Bengsch habe mit seinem Konzept sicherstellen wollen, daß die Kirche die DDR übersteht, sagte Meyer. Man habe sich darauf einstellen müssen, daß das "lange dauert". Die "Bewahrungsstrategie mit all ihren negativen Folgen" habe sich einerseits gegen die Gefahr der Vereinnahmung der Kirche durch den Staat gewandt, andererseits sei es aber auch darum gegangen, offene Konflikte zu vermeiden. Bengsch habe - das "Schreckgespenst der Kirche in der Tschechoslowakei und in Ungarn" vor Augen - "größte Gefahr für die Kirche" gesehen. Um diese Situation zu vermeiden sei auch das "Maß einer absoluten innerkirchlichen Loyalität" angelegt worden

Der Dresdner Prälat Dieter Grande, der die von den ostdeutschen Bischöfen eingesetzte Arbeitsgruppe zur "Aufarbeitung der Tätigkeit staatlicher Organisationen / MfS gegenüber der katholischen Kirche" geleitet hat, kritisierte ebenfalls die Haltung der kirchlichen Verantwortlichen in den 80er Jahren: Nach dem Tode von Bengsch habe man die "Zeichen der Zeit nicht erkannt". Die kirchenpolitischen Berater in Berlin hätten sich als Bengschs "Erbwalter" betrachtet und - auch gegen das Bemühen anderer Bischöfe - dessen Kirchenpolitik fortgesetzt. Allerdings habe auch der Staat für den Fall eines Abweichens von dieser Linie bewußt Ängste vor einer Verschärfung der Situation geschürt

Der Historiker Bernd Schäfer, dessen Buch "Staat und katholische Kirche in der DDR" im Rahmen dieser Veranstaltung vorgestellt wurde, verwies darauf, daß die "Haltung der politischen Abstinenz" den Staatsvertretern anfangs ein "Dorn im Auge" gewesen sei, da es dadurch auch keine positiven Äußerungen zum DDR-Staat gegeben habe. Später hätten sie diese Haltung - auch im Vergleich zu den immer häufiger werdenden Konflikten mit der evangelischen Kirche - als "kleineres Übel" angesehen

Schäfer äußerte sich auch zur Kirchenpolitik im Bezirk Dresden unter Hans Modrow in den 80er Jahren: Hier habe es zwar ungewöhnlich enge und freundliche Kontakte zwischen SED-Bezirksleitung und Kirchenleitungen gegeben, stellenweise habe man gegenüber kirchlichen Anliegen verständnisvoller agiert, gleichzeitig sei der gesamte Überwachungs- und Zersetzungsapparat aber weiter betrieben worden.

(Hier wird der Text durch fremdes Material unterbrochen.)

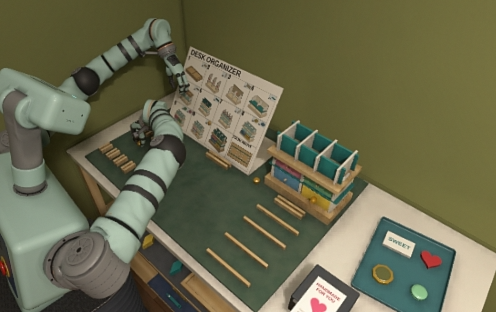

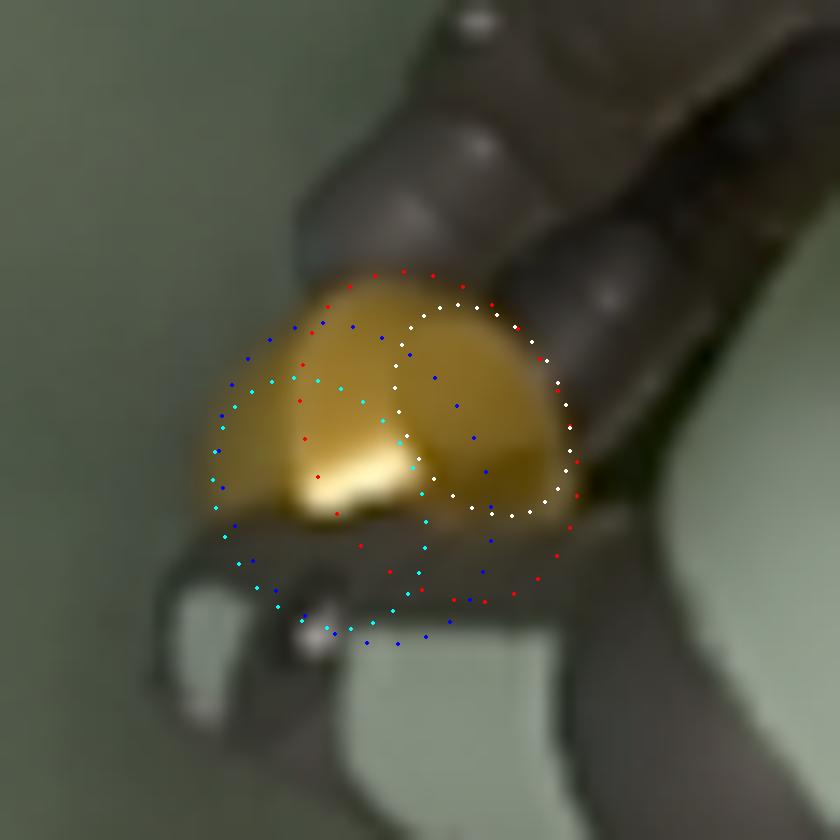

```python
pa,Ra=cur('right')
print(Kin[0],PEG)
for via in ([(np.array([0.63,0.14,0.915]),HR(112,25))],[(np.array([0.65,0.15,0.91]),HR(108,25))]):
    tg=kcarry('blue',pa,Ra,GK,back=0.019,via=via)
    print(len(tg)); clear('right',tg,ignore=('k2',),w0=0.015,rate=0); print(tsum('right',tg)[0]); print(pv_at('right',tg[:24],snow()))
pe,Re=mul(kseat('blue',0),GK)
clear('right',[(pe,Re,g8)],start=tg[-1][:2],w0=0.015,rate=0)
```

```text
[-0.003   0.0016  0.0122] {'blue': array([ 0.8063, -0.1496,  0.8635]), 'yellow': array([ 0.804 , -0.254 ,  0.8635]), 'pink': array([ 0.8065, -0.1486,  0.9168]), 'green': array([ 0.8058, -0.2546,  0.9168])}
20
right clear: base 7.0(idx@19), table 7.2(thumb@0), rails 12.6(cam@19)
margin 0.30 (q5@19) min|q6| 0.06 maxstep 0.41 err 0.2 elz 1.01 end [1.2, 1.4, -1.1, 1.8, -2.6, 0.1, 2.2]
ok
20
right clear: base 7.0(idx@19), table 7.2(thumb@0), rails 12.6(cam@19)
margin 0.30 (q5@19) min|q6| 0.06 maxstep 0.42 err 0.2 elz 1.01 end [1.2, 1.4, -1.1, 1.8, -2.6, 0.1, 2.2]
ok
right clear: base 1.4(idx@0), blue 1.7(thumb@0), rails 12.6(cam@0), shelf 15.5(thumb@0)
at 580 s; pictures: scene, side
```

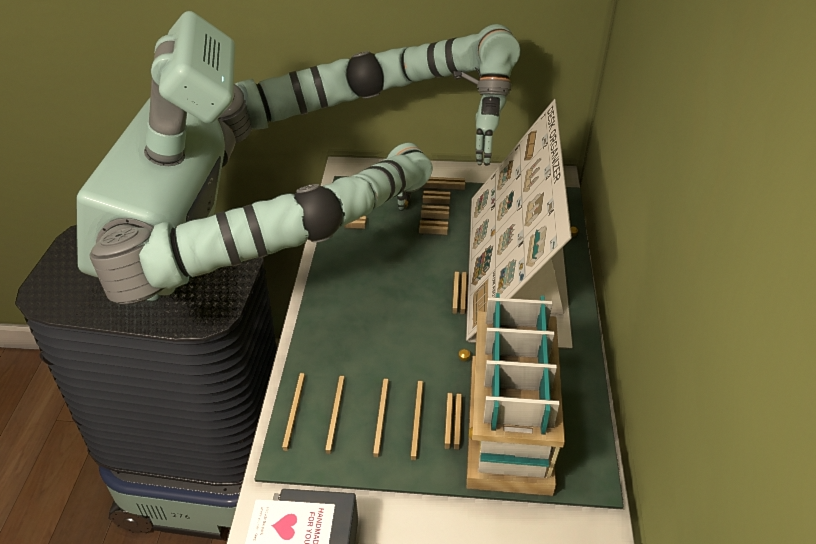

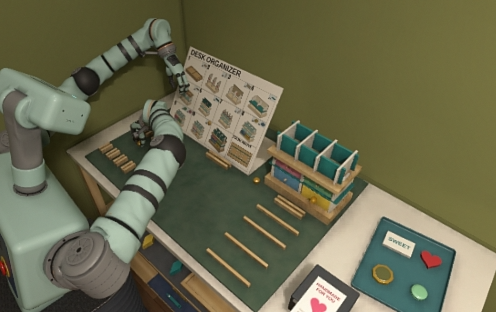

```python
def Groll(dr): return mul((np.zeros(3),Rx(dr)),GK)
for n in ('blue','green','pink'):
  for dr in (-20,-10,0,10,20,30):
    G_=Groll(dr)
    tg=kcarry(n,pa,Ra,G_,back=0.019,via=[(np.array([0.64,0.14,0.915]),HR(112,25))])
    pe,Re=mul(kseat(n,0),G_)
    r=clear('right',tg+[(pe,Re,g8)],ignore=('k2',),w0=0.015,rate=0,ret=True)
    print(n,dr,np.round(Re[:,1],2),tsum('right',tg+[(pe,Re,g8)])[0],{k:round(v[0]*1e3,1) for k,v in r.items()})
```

Es sei so die tückischste Kirchenpolitik gewesen, weil sie auf die "Beheimatung der Kirchen in der DDR" zielte. "Glücklicherweise funktionierten aber an vielen Stellen in den Dresdner Kirchen die Bremsen", sagte Schäfer

Dieser Beitrag wurde veröffentlicht in Ausgabe 4 des 49. Jahrgangs (im Jahr 1999).